The elders of the villages closest to Taiwan,
that is to say, Sinkan, Solong, Bakulan, and Matau,
came before him in order to offer up their allegiances.
He served a rich banquet and then named village elders,
presenting them with formal gowns, caps, boots, and sashes to mark their office.
As a result, wrote one of Chenggang's officials,
quote,
This diplomatic race sparked by Chenggong's arrival resembled that enjoyed by the Dutch some quarter-century earlier.
By the middle of May, the elders of dozens of villages had pledged their allegiance to Zheng Chenggong
and received their silk gowns, caps, and golden sashes that symbolized such fealty. According to a Dutch schoolteacher who'd fled the Formosan plains to Fort Zolandia on May 17th,
quote,
These fellows now speak with much disdain of the true Christian faith which we endeavored
to implant in their hearts, and are delighted that they are now freed from attending the schools.
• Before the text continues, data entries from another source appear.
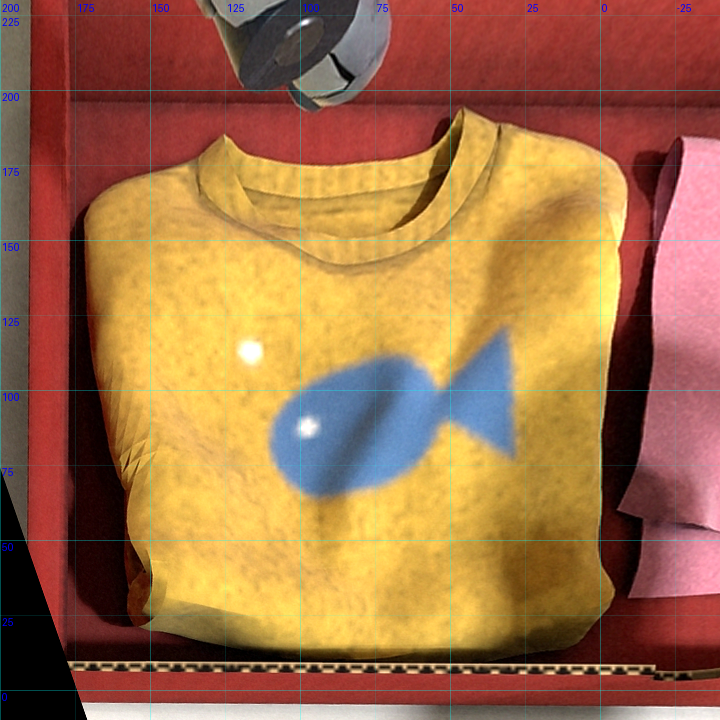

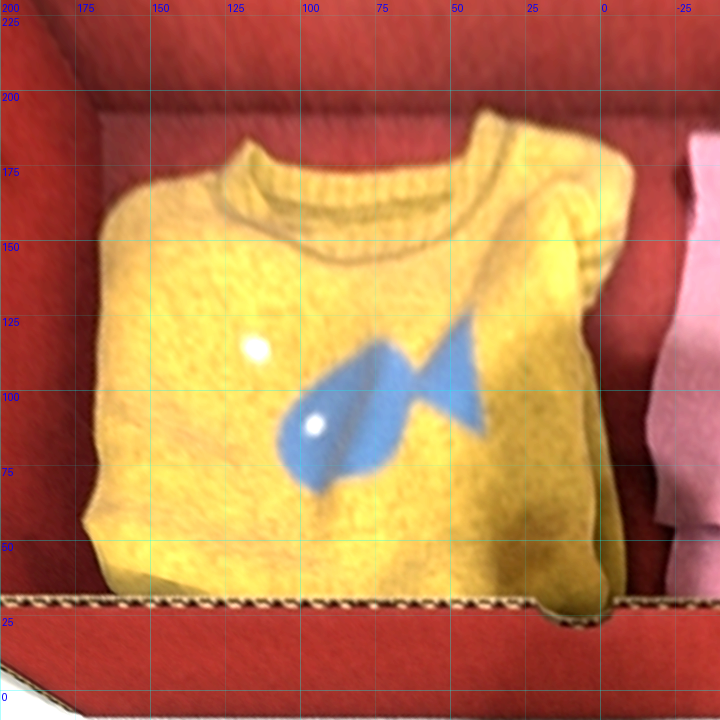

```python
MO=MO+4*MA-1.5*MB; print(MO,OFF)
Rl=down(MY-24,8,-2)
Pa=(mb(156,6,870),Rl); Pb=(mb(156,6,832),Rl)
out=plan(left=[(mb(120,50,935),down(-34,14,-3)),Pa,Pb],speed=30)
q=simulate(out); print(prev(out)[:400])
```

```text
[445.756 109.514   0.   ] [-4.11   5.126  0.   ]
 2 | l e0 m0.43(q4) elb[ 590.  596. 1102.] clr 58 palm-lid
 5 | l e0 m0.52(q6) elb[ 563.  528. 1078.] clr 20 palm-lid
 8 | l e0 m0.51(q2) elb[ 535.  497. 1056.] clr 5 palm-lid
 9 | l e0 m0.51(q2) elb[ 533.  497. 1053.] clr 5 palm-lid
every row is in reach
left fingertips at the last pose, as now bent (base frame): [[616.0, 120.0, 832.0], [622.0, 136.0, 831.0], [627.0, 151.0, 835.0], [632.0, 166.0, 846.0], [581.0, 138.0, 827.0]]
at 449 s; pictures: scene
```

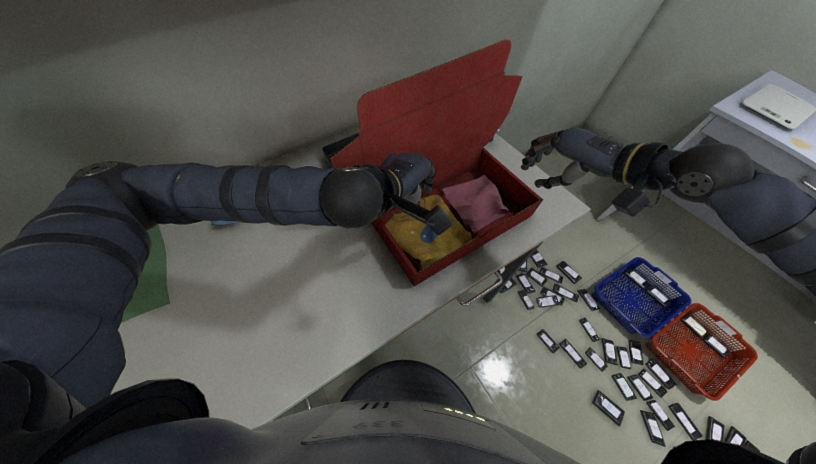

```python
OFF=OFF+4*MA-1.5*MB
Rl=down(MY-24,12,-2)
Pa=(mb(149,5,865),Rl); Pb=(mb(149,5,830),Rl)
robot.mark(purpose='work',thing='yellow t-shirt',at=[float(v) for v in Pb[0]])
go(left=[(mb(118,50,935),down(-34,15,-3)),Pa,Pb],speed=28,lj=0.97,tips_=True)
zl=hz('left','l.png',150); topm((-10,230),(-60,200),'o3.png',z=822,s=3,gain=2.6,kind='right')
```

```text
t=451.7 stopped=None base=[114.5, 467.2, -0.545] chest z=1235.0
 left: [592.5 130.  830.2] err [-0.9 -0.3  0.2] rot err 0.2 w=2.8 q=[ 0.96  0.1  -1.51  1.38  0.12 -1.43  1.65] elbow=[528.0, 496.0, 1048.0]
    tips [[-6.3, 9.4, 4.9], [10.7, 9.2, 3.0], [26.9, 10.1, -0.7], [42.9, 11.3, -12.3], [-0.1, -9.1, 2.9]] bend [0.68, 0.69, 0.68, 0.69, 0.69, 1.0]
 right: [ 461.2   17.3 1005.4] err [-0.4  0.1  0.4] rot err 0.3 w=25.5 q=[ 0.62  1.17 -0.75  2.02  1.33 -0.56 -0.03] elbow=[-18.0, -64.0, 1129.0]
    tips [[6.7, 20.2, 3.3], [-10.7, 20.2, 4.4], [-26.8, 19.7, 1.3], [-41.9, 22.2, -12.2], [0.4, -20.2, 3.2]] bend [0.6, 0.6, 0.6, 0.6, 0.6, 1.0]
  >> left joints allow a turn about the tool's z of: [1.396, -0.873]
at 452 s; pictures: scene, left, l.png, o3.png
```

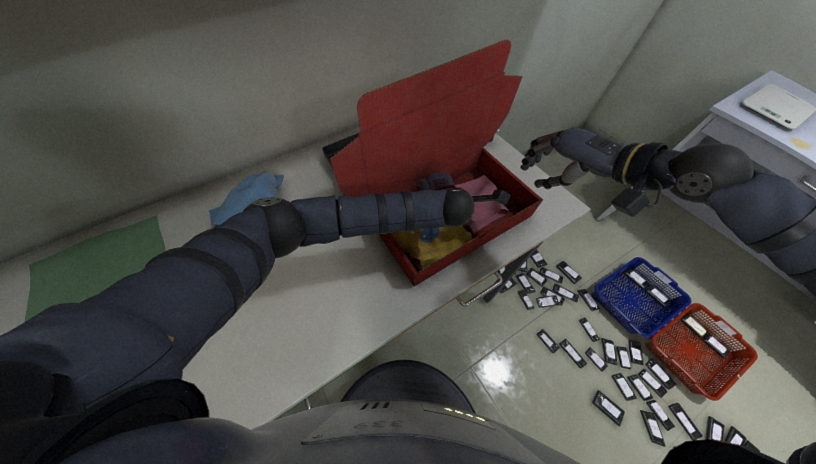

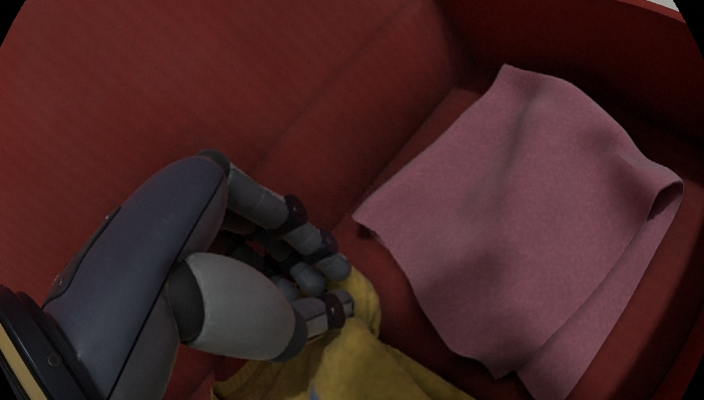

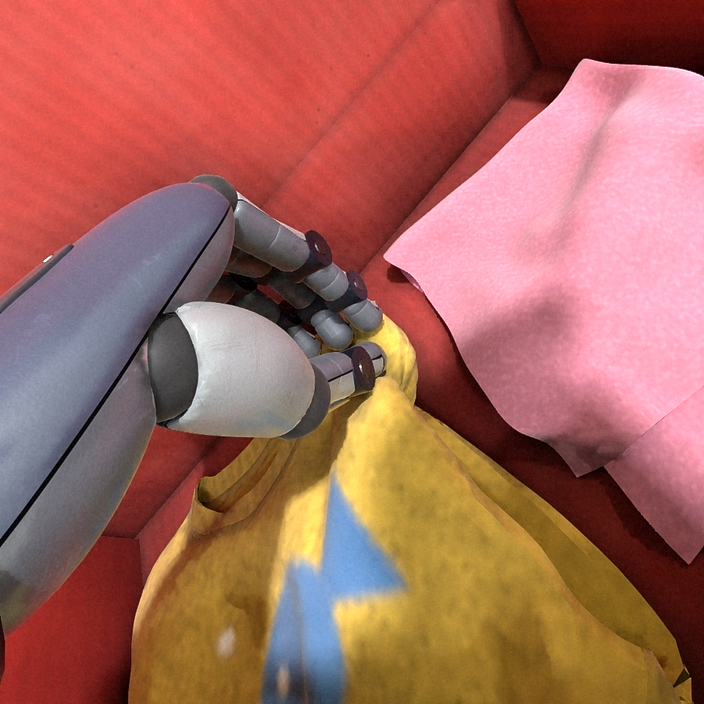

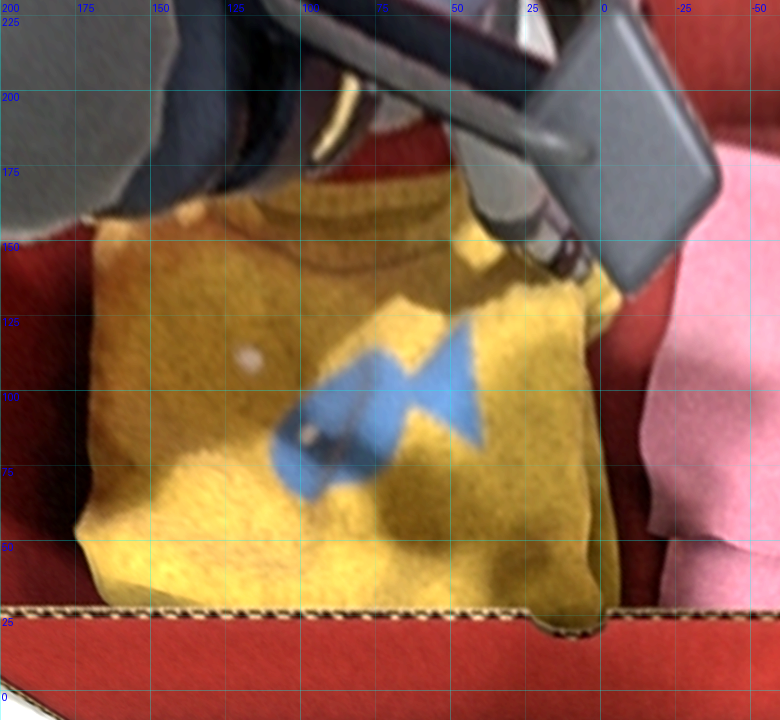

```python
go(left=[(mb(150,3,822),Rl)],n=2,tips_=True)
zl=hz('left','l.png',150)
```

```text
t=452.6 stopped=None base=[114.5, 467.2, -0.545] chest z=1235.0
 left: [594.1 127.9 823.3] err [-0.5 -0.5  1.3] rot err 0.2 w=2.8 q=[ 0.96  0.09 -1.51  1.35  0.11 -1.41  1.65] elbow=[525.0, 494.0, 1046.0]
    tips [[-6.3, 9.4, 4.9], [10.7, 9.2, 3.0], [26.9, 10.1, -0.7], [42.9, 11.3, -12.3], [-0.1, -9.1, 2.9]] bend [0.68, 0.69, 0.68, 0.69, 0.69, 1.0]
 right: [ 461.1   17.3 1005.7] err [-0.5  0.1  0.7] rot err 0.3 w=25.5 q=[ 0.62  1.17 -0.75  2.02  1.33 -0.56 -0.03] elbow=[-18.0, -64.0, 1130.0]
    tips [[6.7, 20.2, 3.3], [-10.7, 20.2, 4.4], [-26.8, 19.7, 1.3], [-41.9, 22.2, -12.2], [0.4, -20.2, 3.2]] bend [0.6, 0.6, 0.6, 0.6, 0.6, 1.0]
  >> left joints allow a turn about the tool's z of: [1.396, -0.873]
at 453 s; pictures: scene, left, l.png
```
Everywhere they have destroyed the books and utensils,
and have introduced the abominable usages and customs of heathenism.
On hearing the report that Cheonggong had arrived, they murdered one of our Dutch people,
and after having struck off the head, they danced around it with great joy and merriment,
just as they formerly did with their vanquished enemies.
End quote.
A group of around 48 Dutch officials, schoolteachers, missionaries, and soldiers who had been stationed in the southern plains,
fled across the mountains to the aboriginal town of Pimaba, that is today Taitung, on Taiwan's southeastern coast,
where they joined a small Dutch force.
Lacking ammunition, medicine, or even trade goods, they could do little but hold out.
They had no help to offer to the besieged in Zelandia.
With Fort Provincial lost and remaining Dutch forces on Taiwan scattered and weak,
those in Fort Zelandia understood that they needed to prepare for a long siege.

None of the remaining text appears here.